Featured Article Of The Week

Central Indiana State Hospital


CSHpc3.jpg

Central State Hospital was brought into existence by an Act of the 1844-1845 Indiana General Assembly which provided for "the procuring of a suitable site for the erection of a State Lunatic Asylum." The property, consisting of 160 acres of farmland belonging to N. Bolton, was selected due to its proximity to the State Capitol. Purchased at the rate of $33.125 per acre, the property passed to the State of Indiana on August 29, 1845.

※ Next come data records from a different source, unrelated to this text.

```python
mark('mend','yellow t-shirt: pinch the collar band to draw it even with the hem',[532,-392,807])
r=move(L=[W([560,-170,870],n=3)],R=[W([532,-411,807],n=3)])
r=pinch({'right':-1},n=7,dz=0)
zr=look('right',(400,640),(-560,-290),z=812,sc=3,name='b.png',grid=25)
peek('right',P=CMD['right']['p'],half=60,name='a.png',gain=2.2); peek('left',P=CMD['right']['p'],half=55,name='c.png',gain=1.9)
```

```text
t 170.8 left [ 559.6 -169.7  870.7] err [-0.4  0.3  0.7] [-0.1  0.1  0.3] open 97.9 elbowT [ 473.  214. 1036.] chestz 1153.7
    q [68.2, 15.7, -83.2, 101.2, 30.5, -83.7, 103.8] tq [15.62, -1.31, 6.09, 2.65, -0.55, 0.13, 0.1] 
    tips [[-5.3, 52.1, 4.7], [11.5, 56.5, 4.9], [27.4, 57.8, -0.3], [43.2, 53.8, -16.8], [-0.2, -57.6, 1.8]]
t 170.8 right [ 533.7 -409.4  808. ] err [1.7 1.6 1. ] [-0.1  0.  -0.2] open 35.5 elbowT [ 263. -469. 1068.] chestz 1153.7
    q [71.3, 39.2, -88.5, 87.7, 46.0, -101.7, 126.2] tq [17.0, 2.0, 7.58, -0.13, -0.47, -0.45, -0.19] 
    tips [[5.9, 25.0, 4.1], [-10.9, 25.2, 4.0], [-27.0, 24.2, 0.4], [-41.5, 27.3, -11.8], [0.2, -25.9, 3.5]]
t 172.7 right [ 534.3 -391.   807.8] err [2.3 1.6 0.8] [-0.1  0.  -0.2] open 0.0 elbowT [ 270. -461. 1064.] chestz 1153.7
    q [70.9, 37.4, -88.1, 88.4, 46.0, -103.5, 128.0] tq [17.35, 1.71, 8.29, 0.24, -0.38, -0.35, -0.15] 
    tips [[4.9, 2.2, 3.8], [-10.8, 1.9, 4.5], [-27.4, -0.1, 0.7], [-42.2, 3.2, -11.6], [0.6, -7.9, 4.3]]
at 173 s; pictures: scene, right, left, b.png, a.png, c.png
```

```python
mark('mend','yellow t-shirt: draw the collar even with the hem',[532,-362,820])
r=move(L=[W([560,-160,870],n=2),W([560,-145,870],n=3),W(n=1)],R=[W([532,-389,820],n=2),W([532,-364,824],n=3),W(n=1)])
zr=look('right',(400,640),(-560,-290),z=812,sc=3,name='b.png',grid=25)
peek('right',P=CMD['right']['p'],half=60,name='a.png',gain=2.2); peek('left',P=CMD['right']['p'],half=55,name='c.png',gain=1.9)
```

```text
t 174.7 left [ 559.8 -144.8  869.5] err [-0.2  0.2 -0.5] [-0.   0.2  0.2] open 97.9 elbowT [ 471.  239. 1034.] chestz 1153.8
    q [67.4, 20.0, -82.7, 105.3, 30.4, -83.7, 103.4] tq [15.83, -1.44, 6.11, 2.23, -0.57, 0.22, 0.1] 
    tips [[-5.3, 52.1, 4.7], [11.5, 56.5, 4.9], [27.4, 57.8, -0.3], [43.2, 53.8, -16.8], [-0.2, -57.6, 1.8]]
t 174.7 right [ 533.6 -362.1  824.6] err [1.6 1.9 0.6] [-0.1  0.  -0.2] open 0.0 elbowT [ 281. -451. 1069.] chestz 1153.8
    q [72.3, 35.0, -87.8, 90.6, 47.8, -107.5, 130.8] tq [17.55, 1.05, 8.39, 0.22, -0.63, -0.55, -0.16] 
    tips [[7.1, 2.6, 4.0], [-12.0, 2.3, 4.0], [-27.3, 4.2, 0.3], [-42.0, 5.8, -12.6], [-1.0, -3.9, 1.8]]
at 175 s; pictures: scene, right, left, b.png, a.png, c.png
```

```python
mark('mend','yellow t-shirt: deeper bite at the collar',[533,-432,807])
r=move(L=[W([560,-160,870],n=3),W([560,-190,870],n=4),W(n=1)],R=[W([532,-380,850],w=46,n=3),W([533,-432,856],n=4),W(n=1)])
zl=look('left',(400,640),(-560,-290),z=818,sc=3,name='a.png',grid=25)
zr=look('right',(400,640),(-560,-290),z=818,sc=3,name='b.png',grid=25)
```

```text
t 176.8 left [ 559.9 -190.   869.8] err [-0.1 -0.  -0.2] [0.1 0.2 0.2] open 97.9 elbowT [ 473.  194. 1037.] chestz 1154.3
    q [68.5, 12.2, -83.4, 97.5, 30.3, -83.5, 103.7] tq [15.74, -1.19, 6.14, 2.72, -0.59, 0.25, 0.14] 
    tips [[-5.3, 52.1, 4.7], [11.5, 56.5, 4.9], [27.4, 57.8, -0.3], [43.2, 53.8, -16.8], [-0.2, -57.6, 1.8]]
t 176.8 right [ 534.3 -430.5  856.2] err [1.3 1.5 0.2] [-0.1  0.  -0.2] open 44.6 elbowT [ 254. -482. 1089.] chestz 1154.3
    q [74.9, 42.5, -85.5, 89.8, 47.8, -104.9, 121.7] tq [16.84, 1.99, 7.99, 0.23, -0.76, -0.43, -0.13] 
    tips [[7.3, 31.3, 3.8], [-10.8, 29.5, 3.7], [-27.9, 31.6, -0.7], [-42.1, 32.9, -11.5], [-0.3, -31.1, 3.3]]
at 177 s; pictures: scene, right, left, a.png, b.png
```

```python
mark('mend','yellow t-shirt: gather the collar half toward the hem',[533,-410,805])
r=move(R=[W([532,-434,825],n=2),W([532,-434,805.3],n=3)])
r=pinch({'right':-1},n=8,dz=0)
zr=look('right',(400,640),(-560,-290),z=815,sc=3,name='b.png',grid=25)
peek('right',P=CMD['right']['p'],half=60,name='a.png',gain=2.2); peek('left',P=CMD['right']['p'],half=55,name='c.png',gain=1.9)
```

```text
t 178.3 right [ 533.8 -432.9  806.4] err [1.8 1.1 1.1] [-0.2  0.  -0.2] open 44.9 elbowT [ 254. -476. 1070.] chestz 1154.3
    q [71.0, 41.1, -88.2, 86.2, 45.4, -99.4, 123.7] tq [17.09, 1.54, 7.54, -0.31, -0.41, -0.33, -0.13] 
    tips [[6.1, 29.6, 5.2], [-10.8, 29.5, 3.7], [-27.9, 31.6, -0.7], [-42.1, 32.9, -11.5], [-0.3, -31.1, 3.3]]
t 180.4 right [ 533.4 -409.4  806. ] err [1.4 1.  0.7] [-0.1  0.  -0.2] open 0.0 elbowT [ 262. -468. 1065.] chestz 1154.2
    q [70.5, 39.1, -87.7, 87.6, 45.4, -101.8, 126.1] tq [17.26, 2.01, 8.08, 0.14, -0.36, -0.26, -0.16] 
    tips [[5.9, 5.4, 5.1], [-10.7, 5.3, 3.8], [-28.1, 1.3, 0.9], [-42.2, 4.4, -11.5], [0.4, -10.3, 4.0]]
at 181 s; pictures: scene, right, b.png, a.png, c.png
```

An Act approved on January 19, 1846 provided "That the Commissioners of the Indiana Lunatic Asylum are hereby authorized to cause to be erected upon the grounds heretofore purchased for that purpose, suitable buildings for the use and accommodation of said institution, which shall hereafter be called and known by the name of the Indiana Hospital for the Insane, and also to make such improvements upon and about said grounds as they may think expedient and proper." To fund the construction, an appropriate of $15,000 was approved "for the purpose of defraying the expenses incurred under the provisions of this act."

On May 5, 1846 a contract to begin the construction of "Old Main" (Men's Department Building, razed in 1941) was authorized and on November 21, 1848 the first five patients were admitted. Thus Central State Hospital was born. The hospital served the entire state until 1905, by which time additional hospitals had been constructed in Evansville, Logansport, Madison, and Richmond leaving Central State with patients from 38 counties in central Indiana. Click here for more...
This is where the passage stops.